Influence of microfibrillated cellulose and soft biocomponent on the morphology and thermal properties of thermoplastic polyurethanes

Abstract

AbstractComposite materials from thermoplastic polyurethanes (TPUs) with biodegradable segments and microfibrillated cellulose (MFC) were developed as alternatives to traditional materials used in packaging or biomedical applications. Two TPUs were synthesized by the prepolymer method starting from different soft segments, poly(ε‐caprolactone)/poly(butylene adipate) (PUBA) or poly(ε‐caprolactone)/poly(ethylene oxide) (PUEO), and isophorone diisocyanate/aliphatic chain extender. Proton nuclear magnetic resonance (1H NMR) confirmed the structure and Fourier transform infrared spectroscopy (FTIR) along with scanning electron microscopy showed that the soft segments with different hydrophobicity led to a higher phase mixing in PUBA and improved microphase separation in PUEO. MFC was added in the TPUs with different soft segments to increase biocompatibility, strength, and degradation rate.
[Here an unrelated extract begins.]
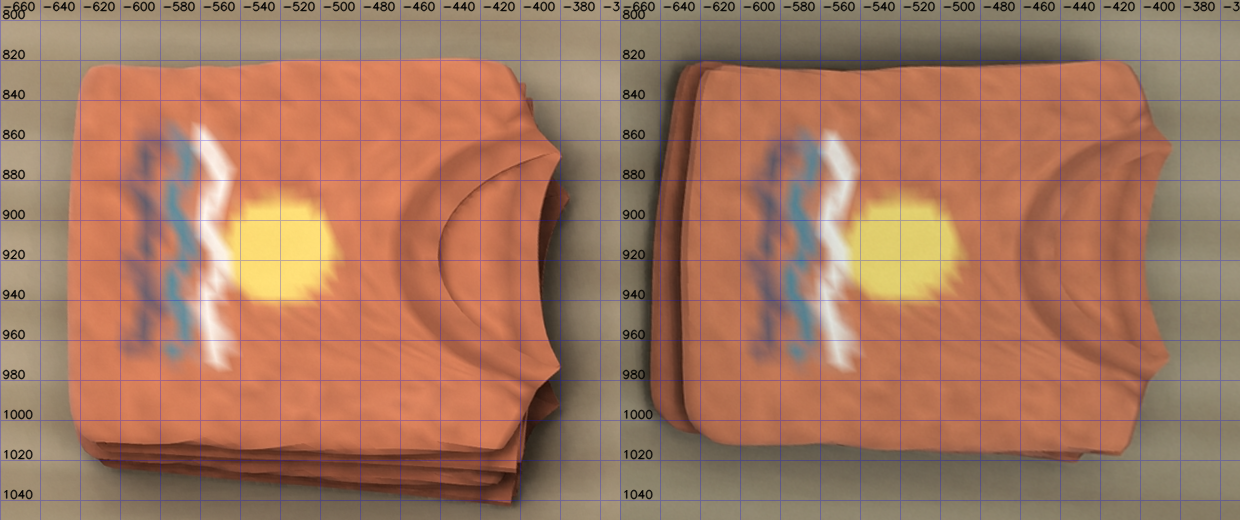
A better thermal stability, a gradual increase of crystallinity and a better dispersion of MFC were noticed in PUEO composites compared to PUBA ones. The crystallinity increased with 78% and 50% in PUBA and PUEO composites with 5 wt% MFC compared to the neat polyurethanes showing the nucleating ability of MFC. In addition, the enhanced storage modulus, with 75% and 25% in PUEO and PUBA composites, highlighted the reinforcing efficiency of MFC. Therefore, the addition of MFC to the already synthesized TPUs allows tailoring the morphology and thermal properties of TPUs for industrial application.